Building Rails Engines/Ruby gems — The TDD Way

Jasper Martin
BloomX
Published in
6 min readJan 16, 2019

Developing software with Ruby is fun because you can build something with less code. It is fun, until you encounter bugs or errors in your code. Adopting Test-Driven Development (TDD) can boost your team’s productivity, along with using some traditional debugging tools like byebug or pry.

At Bloom, I learned how to build Ruby gems and Rails Engines with TDD. Testing Ruby gems/Rails Engines can be hard at first. With RSpec for unit tests, and FactoryBot for generating Ruby objects as test data, you can practice the flow on how will you code from now on.

Creating Rails Engine/ Ruby gem

To create a gem, you must run:

$ bundle gem <gem-name>

or if it is a Rails Engine:

$ rails plugin new <engine-name> --mountable
  • Note that it is more recommended to use the --mountable flag when creating a Rails Engine

More info: https://guides.rubyonrails.org/engines.html#generating-an-engine

Setting up RSpec

Ruby gem
If you are creating a simple Ruby gem, you must choose RSpec as your unit test framework when you first create the gem, or you can do it manually. You must need RSpec for your unit tests. Include this line in your .gemspec file

s.add_development_dependency "rspec"

Rails Engine
If you are creating a Rails Engine, you need the rspec-rails gem:

s.add_development_dependency "rspec-rails"

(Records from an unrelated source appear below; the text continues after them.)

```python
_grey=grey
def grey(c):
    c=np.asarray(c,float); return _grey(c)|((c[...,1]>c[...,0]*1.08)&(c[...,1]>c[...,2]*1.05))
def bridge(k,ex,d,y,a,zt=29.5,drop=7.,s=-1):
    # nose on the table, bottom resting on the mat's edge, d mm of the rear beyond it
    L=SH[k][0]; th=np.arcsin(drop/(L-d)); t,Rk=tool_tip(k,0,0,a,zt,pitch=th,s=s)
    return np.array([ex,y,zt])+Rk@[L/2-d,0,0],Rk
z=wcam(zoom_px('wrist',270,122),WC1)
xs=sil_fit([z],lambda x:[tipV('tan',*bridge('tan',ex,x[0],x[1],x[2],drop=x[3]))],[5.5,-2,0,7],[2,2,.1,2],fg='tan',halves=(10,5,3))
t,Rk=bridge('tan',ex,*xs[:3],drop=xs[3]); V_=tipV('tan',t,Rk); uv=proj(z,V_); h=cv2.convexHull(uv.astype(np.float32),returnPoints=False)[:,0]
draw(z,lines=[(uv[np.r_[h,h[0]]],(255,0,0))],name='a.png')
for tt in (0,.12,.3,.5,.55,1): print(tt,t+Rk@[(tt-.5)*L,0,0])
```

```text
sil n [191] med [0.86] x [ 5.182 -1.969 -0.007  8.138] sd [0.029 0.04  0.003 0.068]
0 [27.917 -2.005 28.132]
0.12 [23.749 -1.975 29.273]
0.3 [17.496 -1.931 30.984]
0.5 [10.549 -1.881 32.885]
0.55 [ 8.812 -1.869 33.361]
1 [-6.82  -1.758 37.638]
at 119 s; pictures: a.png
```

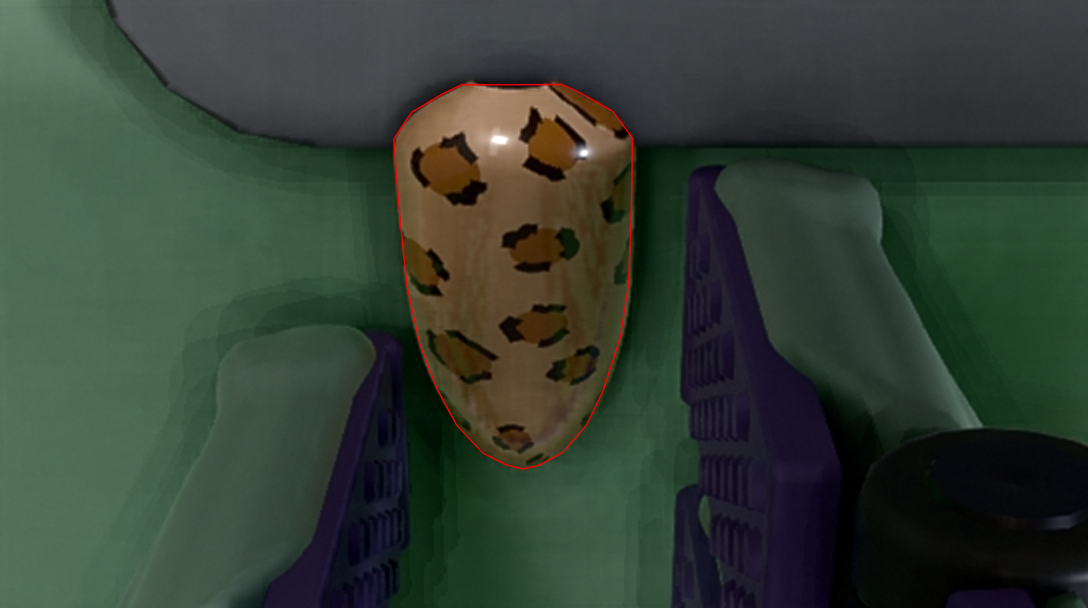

then do $ bundle install command. If you are creating a Rails Engine after running bundle install, you will need to run:

$ rails generate rspec:install

to generate spec/ folder, inside it is spec_helper.rb and rails_helper.rb . Make sure your .rspec file looks like this:

--color
--require rails_helper

You must require rails_helper , and in rails_helper.rb, require spec_helper on top of the file:

# on top of rails_helper.rb
require 'spec_helper'
# rest of the code...

and change this line:

require File.expand_path('../../config/environment', __FILE__)

to this:

require File.expand_path('../dummy/config/environment.rb', __FILE__)

to make RSpec work in the dummy app it created.

Setting up FactoryBot

Ruby gem
Add this to your .gemspec file:

s.add_development_dependency "factory_bot"

then $ bundle install

Rails Engine
Add the rails keyword in factory_bot in .gemspec:

s.add_development_dependency "factory_bot_rails"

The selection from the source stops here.